Bis zur neuen Wahl wolle das Orchester nun die interne Diskussion über Kandidaten und die Zukunft des Ensembles weiterführen. Er hoffe, dass alle Dirigenten, die im Gespräch gewesen seien, weiter mit dem Orchester zusammenarbeiteten. Namen nannte Riegelbauer nicht. Der Posten an der Spitze des Elite-Orchesters gilt als eine der begehrtesten Aufgaben in der Welt der klassischen Musik.

Konservativer gegen Erneuerer

Im Gespräch für die Leitung der Philharmoniker waren unter anderem die Dirigenten Andris Nelsons, Chef des Boston Symphony Orchestra, Christian Thielemann, Leiter der Staatskapelle Dresden, und Daniel Barenboim, Generalmusikdirektor der Berliner Staatsoper.
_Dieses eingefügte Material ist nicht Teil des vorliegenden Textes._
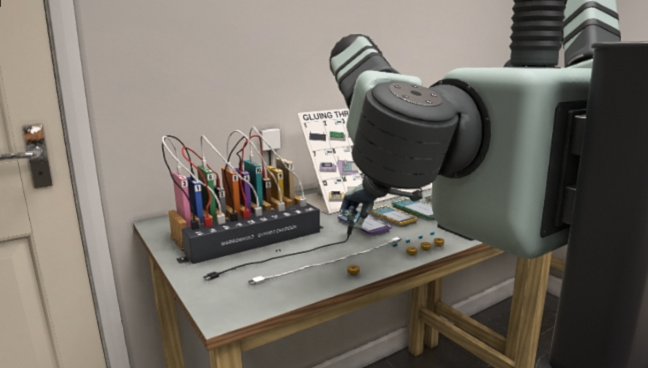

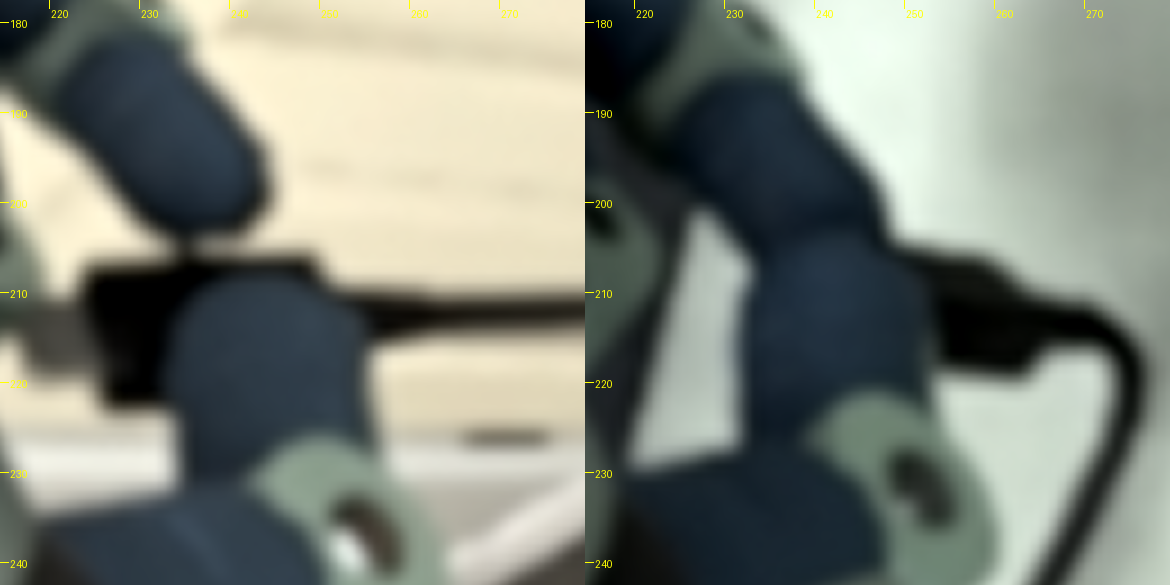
Unter den Traditionalisten im Orchester gab es viel Unterstützung für Thielemann (56). Der gebürtige Berliner gilt als Konservativer mit einem starken Hang zum romantischen, deutschen Repertoire und Komponisten wie Richard Wagner, Johannes Brahms und Anton Bruckner. Dagegen gilt der 36-jährige Nelsons, ebenfalls einer der Favoriten, als experimentierfreudiger Erneuerer.

Wechsel nach London

Rattle hatte 2014 angekündigt, dass er seinen Vertrag über das Jahr 2018 nicht verlängern wolle. Der Brite ist seit 2002 im Amt. 2017 tritt er als Chefdirigent des London Symphony Orchestra an und will dann ein Jahr lang zwischen Berlin und London pendeln.

Das 1882 gegründete Orchester wird vom Land Berlin subventioniert, gilt aber in seinen Entscheidungen als weitgehend unabhängig. Das Recht auf Selbstverwaltung wurde 1952 festgeschrieben.